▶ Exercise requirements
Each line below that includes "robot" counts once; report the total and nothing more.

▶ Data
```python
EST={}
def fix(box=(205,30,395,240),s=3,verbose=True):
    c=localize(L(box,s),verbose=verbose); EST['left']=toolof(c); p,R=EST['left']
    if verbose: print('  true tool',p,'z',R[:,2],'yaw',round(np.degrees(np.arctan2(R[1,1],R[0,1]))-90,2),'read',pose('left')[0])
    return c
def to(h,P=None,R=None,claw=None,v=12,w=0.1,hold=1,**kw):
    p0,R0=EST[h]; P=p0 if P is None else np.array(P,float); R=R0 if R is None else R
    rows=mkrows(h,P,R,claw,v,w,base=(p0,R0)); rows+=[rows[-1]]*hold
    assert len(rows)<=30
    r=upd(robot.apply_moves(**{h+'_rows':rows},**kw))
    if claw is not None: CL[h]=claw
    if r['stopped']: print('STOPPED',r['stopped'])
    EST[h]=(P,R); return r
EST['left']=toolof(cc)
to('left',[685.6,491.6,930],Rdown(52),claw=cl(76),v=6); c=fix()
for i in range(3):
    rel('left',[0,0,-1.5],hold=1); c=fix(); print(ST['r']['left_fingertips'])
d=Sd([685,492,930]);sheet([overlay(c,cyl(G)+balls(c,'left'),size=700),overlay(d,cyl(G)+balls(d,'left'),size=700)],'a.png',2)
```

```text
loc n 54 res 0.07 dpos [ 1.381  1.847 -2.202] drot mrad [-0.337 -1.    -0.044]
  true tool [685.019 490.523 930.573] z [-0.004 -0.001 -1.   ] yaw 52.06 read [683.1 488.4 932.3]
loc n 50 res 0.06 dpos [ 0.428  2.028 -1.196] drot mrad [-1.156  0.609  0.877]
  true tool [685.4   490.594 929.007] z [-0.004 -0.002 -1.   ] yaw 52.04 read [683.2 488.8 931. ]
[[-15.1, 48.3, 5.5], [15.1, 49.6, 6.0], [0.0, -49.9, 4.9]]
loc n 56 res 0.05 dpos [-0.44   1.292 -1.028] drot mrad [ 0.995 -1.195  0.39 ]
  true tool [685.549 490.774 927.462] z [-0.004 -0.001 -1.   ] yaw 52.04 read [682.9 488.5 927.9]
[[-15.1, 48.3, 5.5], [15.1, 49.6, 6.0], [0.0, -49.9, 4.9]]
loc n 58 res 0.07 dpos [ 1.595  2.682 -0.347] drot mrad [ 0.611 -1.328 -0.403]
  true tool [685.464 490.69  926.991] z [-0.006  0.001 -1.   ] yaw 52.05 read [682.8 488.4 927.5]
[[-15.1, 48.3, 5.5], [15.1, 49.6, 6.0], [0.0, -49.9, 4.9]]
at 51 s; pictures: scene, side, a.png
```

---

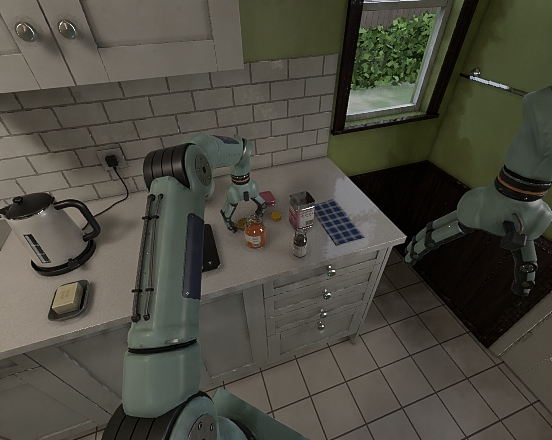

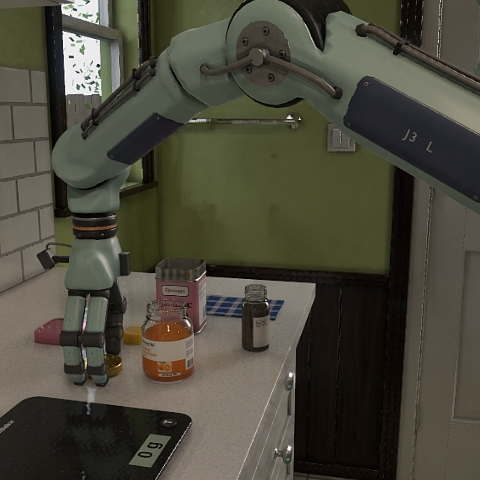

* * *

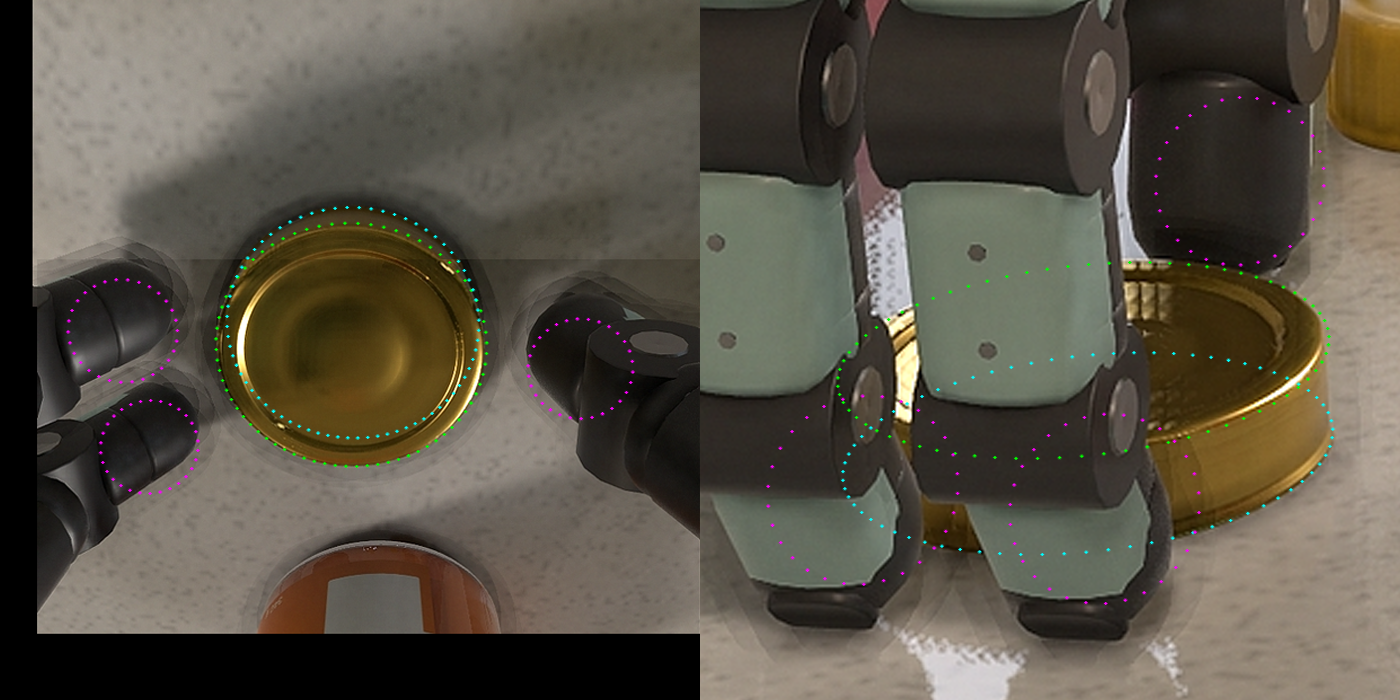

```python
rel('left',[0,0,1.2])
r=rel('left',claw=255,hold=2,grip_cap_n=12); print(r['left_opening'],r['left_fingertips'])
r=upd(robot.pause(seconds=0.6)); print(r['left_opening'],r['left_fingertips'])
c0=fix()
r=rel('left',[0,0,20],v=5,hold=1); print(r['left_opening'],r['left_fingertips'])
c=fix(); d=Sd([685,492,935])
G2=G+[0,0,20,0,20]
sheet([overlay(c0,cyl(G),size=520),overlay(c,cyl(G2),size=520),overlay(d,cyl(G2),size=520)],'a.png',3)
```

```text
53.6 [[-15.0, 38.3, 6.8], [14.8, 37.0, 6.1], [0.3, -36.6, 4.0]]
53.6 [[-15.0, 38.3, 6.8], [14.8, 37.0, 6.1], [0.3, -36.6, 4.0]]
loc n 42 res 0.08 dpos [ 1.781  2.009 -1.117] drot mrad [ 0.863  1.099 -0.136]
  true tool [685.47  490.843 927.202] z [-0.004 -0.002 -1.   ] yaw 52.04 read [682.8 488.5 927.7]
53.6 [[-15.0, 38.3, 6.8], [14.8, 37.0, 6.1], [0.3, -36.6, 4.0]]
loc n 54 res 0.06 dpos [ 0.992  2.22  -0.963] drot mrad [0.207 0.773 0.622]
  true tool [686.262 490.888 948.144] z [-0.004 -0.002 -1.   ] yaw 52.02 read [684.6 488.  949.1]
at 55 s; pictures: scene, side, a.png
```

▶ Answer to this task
2